FastTracker 2 is a music tracker created by Fredrik "Mr. H" Huss and Magnus "Vogue" Högdahl, two members of the demogroup Triton (who later founded Starbreeze Studios) which set about releasing their own tracker after breaking into the scene in 1992 and winning several demo competitions. The source code of FastTracker 2 is written in Pascal using Borland Pascal 7 and TASM. The program works natively under MS-DOS.

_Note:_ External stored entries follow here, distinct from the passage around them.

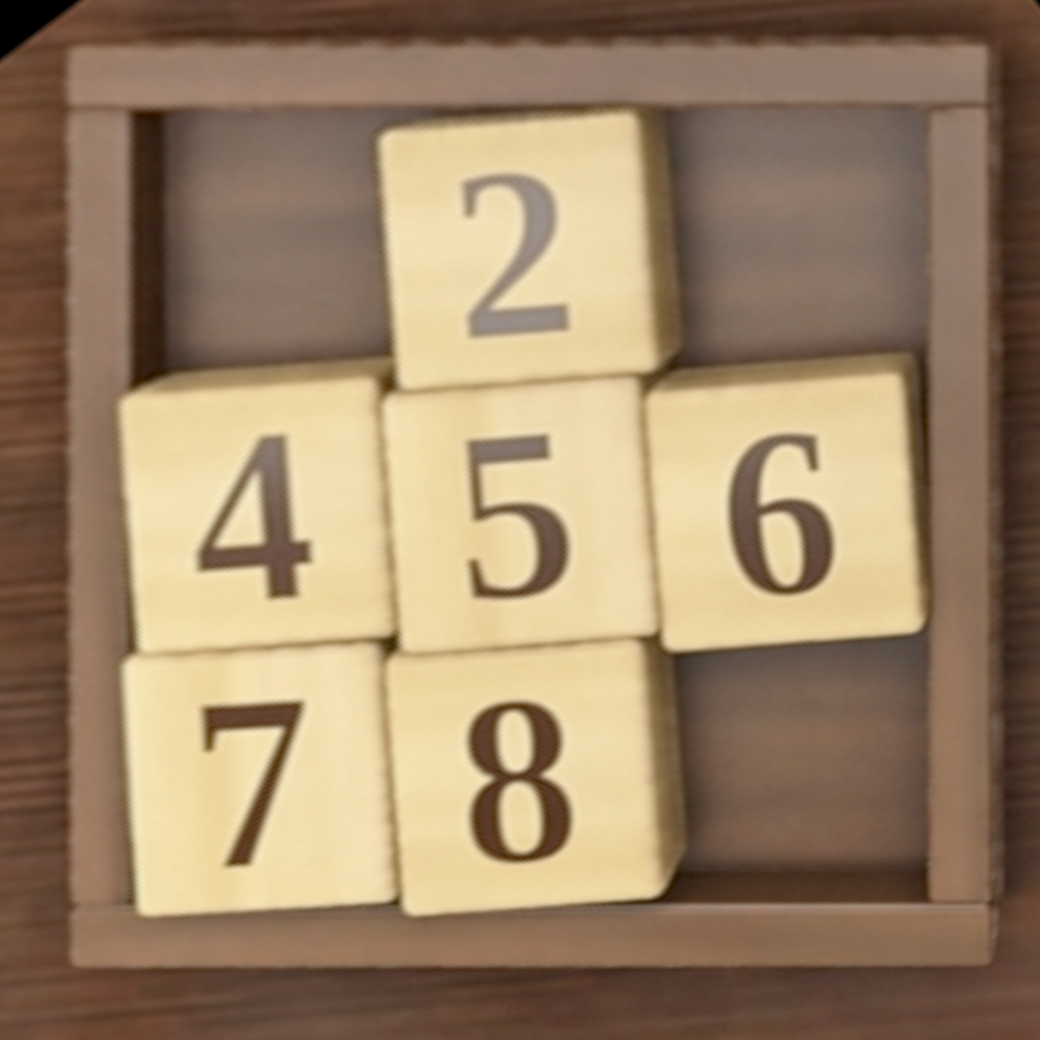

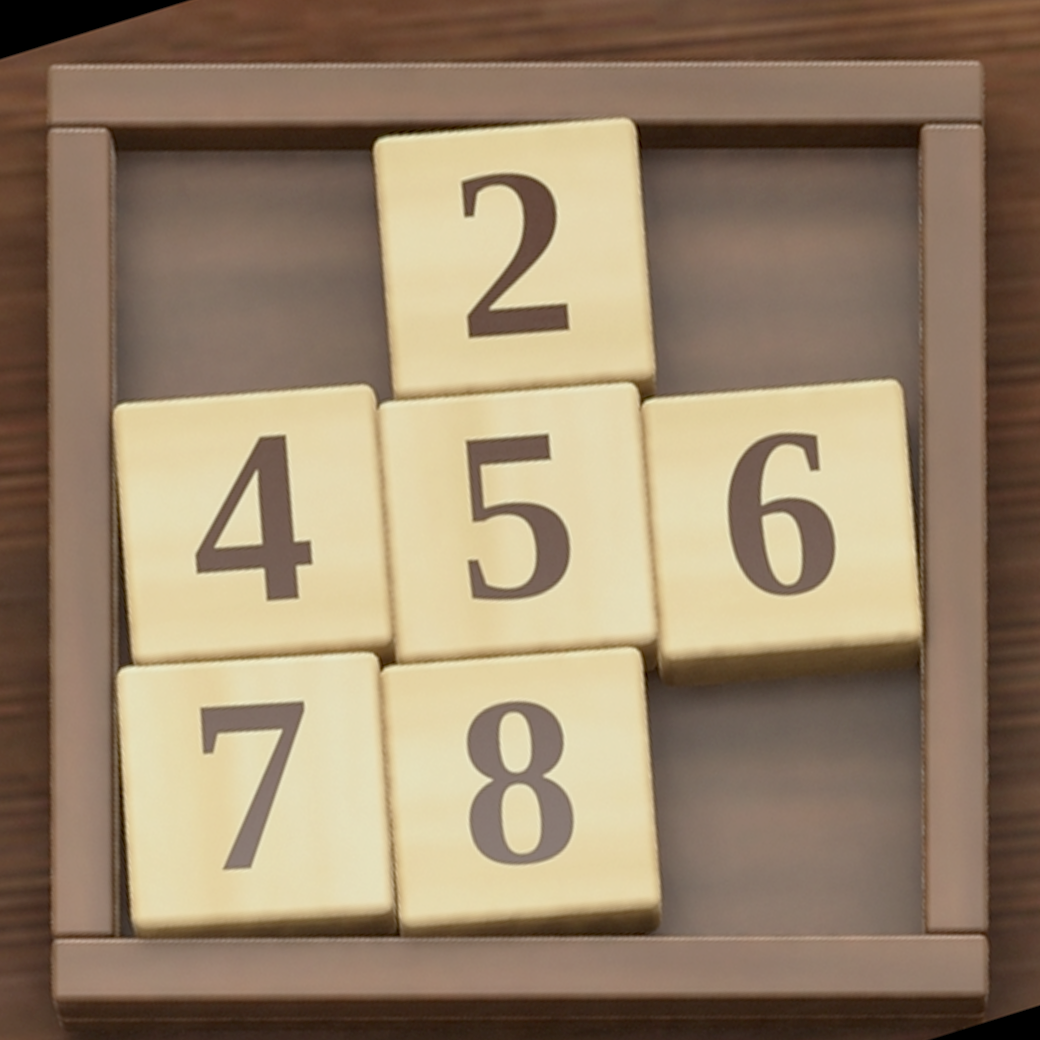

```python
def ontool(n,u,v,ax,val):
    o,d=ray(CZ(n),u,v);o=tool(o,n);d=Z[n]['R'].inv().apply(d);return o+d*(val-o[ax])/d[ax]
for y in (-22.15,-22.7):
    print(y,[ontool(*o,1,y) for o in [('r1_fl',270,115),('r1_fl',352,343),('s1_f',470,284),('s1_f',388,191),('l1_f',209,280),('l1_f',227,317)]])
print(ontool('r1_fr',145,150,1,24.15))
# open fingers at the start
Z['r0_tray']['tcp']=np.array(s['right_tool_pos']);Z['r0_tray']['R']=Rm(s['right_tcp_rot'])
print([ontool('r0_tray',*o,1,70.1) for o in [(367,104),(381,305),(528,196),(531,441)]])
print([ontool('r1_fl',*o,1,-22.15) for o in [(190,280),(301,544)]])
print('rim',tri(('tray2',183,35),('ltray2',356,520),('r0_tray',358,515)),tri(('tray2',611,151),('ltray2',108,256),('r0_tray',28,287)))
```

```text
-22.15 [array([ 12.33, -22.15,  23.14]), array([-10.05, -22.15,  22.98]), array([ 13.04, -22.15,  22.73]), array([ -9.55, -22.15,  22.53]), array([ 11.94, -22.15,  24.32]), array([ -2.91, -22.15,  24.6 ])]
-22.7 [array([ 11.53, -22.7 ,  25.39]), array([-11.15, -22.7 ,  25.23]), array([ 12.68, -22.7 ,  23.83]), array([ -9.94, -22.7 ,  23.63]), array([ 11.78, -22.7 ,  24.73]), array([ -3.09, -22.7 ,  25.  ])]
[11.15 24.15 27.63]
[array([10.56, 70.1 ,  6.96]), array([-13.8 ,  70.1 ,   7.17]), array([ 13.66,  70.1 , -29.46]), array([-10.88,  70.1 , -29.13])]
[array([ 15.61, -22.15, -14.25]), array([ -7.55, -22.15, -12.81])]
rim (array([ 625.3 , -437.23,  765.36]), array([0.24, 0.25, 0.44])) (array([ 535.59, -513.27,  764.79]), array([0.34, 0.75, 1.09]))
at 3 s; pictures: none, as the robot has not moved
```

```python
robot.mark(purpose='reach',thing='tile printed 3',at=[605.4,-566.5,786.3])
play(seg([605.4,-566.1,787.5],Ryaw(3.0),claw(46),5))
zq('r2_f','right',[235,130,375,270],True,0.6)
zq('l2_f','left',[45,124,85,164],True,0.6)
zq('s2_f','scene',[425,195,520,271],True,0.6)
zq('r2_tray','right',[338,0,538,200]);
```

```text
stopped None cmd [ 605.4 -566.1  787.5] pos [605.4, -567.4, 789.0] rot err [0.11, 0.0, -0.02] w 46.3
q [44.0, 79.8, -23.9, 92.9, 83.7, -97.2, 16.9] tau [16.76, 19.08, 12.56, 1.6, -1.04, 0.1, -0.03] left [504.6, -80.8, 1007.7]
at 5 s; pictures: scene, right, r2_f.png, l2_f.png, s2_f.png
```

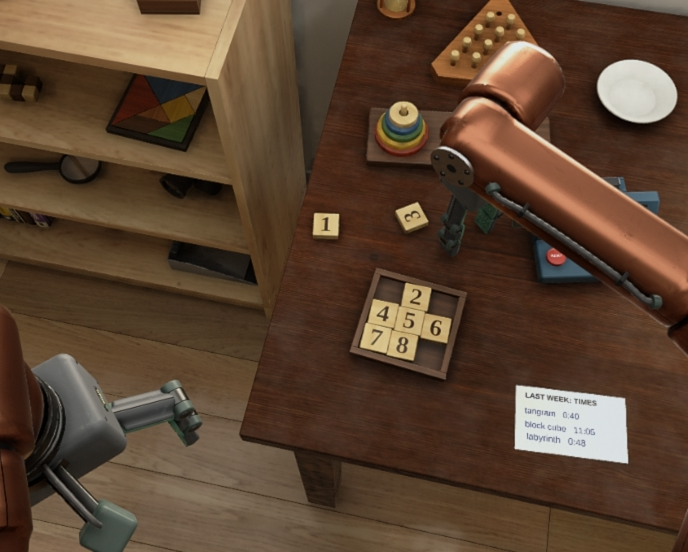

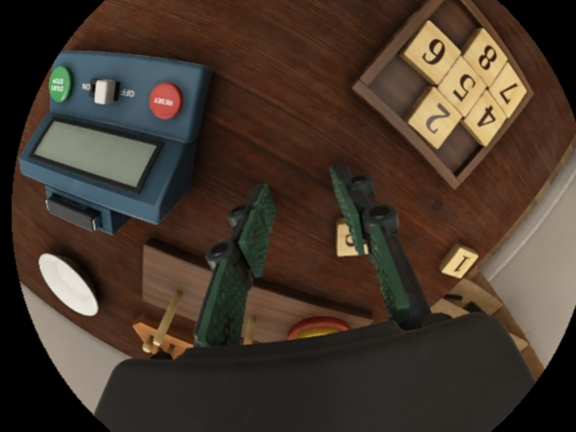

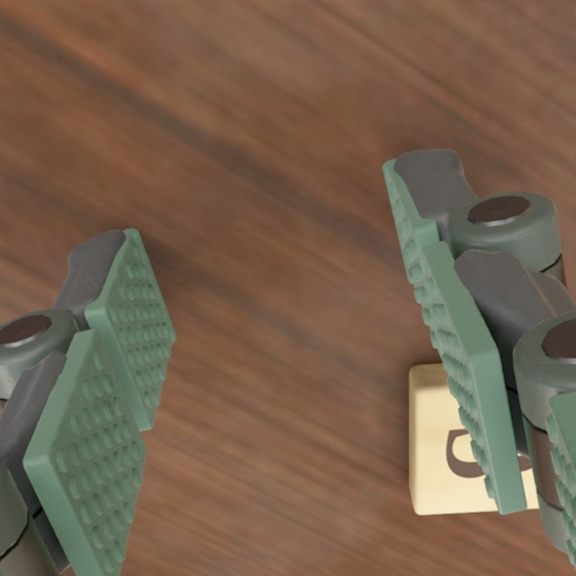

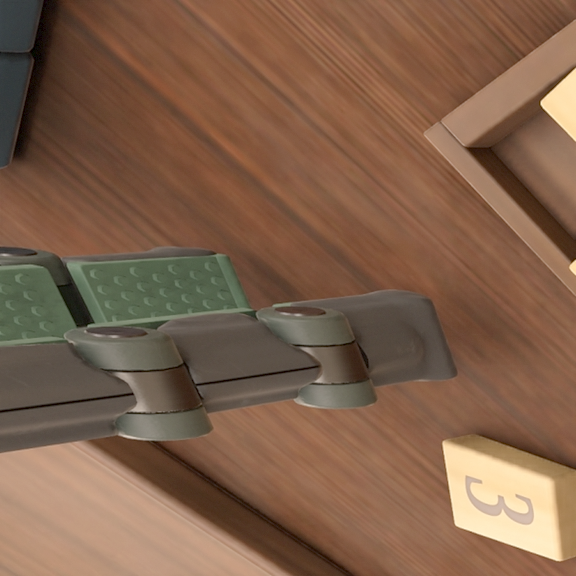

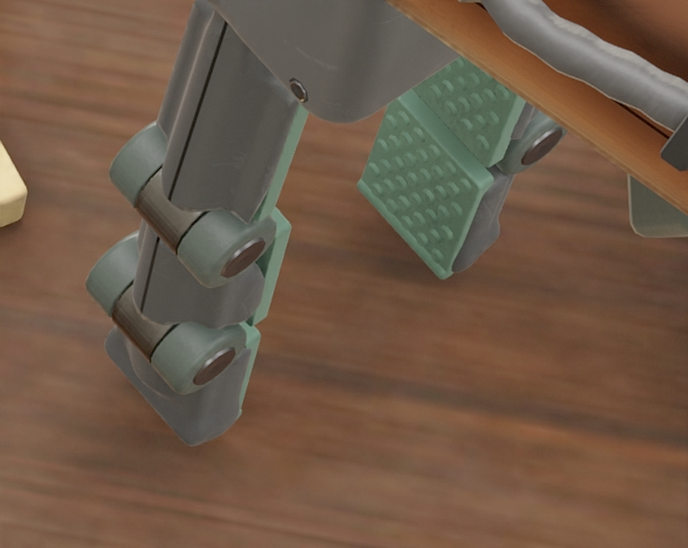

In 1993, Triton released FastTracker. This tracker was able to load and save standard four channel MOD files, as well as extended MOD files with six or eight channels (identical to standard MOD files, aside from the extra channel data and ID markers "6CHN" or "8CHN"). It was only compatible with Creative Labs' SoundBlaster series of sound cards, which were most popular on the PC at that time. The whole editor was a single 43 KiB DOS executable.

Through 1994, the musicians in Triton released some songs in a new multichannel "XM" format, accompanied by a pre-release, standalone player. In November 1994, FastTracker 2 was released to the public, with support for the Gravis Ultrasound soundcard.

FT2's biggest "rivals" in the scene were Scream Tracker and, in later years, Impulse Tracker. "FT2 vs IT" is a common and still ongoing debate among musicians, usually involving IT users complaining about FT2's mouse interface while FT2 users commending the very same, and pointing out that every mouse feature has a keyboard shortcut as well.